Don’t believe me? Well, ask yourself, what causes more deaths: strokes or all accidents combined? Tornadoes or asthma? Most people say accidents and tornadoes, and most people are wrong. In Thinking, Fast and Slow, Kahneman asks the reader these same questions before revealing, “strokes cause almost twice as many deaths as all accidents combined, but 80 percent of respondents judged accidental death to be likely. Tornadoes were seen as more frequent killers than asthma, although the latter caused 20 times more deaths.” Kids careening on bikes are our urban tornadoes—somewhat rare, upsetting events that stick in our craw longer than they should, and seem like bigger problems than they really are.

Moreover, bicycling as a primary means of transportation—I’m not talking about occasional weekend riders here—is a foreign concept to many drivers, making them more sensitive to perceived differences between themselves and cyclists. People do this all the time, making false connections between distinguishing characteristics like geography, race, and religion and people’s qualities as human beings. Sometimes it is benign (“Mormons are really polite”), sometimes less so (“Republicans hate poor people”). But in this case, it’s a one-way street: Though most Americans don’t ride bikes, bikers are less likely to stereotype drivers because most of us also drive. The “otherness” of cyclists makes them stand out, and that helps drivers cement their negative conclusions. This is also why sentiments like “taxi drivers are awful” and “Jersey drivers are terrible” are common, but you don’t often hear someone say “all drivers suck.” People don’t like lumping themselves into whatever group they are making negative conclusions about, so we subconsciously seek out a distinguishing characteristic first.

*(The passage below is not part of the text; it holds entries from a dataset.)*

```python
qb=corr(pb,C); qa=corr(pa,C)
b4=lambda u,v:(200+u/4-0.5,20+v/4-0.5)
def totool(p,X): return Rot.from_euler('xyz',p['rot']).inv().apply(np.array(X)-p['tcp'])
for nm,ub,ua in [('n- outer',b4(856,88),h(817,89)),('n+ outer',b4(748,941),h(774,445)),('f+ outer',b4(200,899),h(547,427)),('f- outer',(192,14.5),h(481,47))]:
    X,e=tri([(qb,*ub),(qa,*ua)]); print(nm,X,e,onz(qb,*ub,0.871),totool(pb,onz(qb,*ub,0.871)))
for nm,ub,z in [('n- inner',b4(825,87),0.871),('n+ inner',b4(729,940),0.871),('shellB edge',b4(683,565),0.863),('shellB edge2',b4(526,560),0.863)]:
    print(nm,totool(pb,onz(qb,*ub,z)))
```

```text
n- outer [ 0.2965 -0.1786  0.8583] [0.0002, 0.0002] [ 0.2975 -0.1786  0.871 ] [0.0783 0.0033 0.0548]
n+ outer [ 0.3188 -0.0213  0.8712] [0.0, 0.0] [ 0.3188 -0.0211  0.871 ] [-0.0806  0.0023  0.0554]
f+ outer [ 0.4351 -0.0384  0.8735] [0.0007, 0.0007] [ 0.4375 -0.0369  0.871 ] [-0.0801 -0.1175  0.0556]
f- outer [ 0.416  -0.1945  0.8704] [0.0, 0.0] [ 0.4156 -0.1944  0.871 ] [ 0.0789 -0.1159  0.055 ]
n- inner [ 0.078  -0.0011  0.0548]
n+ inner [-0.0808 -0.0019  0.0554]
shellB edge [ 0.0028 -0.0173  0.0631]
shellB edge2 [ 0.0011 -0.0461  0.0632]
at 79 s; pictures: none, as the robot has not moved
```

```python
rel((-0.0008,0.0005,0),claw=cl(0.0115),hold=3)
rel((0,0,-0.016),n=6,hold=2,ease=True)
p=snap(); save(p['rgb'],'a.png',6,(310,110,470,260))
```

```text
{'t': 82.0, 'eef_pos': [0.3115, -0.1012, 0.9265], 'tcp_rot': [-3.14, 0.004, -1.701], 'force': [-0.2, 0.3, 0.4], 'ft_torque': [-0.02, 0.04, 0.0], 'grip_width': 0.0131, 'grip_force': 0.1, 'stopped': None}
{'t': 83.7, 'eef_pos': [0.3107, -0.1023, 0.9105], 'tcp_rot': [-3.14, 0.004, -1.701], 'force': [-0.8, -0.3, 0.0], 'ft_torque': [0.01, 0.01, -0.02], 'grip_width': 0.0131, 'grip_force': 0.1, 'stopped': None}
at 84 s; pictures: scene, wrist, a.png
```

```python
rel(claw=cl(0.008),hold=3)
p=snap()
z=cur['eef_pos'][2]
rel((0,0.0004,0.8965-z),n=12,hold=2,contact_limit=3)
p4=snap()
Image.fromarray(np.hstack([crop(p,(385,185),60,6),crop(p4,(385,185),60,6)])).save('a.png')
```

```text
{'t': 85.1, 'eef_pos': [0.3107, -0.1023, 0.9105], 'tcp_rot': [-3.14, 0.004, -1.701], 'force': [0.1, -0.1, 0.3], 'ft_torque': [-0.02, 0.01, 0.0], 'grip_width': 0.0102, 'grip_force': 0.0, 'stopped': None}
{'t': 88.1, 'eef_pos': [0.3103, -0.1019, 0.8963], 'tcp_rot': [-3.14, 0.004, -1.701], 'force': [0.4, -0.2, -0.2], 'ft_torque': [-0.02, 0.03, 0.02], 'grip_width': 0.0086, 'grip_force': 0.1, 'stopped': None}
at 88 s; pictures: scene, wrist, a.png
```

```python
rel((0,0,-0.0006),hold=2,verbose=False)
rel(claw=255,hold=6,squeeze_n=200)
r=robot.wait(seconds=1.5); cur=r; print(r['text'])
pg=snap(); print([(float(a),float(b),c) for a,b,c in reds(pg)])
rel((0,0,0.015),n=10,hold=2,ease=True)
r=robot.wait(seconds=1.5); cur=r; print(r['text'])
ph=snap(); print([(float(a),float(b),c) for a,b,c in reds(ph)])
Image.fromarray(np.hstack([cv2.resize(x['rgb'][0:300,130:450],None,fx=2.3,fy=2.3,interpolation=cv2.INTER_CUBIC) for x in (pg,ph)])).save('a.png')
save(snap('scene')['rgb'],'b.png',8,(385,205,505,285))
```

Every time another bicyclist pulls some dickish stunt, the affect heuristic kicks in to reinforce the preconceived biases. The same isn’t true in reverse: The conviction that bicyclists are erratically moving hazards is not diminished by the repeated observance of safe and respectful riding. Facts and logical arguments that do not conform to the emotional conclusion are discounted or disregarded. But we’re not doomed to our initial prejudices: Once a person becomes aware of her biases, she is more able to engage rational thought processes to overcome the affect heuristic and dispel her inaccurate conclusions. So, study those stats bike haters!

As the studies show, more and more commuters are trading in their parking passes for bike locks. In light of those numbers, it’s heartening to hear that the number of fatalities per bike trip has decreased in Philadelphia, New York, and elsewhere. That suggests to me that these new-to-biking commuters are riding less aggressively than the old urban vanguard of bike messengers and Tour de France wannabes. If the present trends continue, we’ll see asshole bicyclists like me become an even smaller minority of bicyclists as a whole. And some of us are trying to get better. I’ve recognized that my bad behavior keeps others from taking up riding, and keeps politicians from investing in things I care about, like more bike lanes. So I’ve stopped riding on sidewalks and try to keep my illegal lefts to a minimum. But I’ve been a jerk for a real long time. So, let me say this to drivers, pedestrians, and my fellow riders alike: I’m sorry. See, aren’t cyclists the nicest, most polite people in the whole world?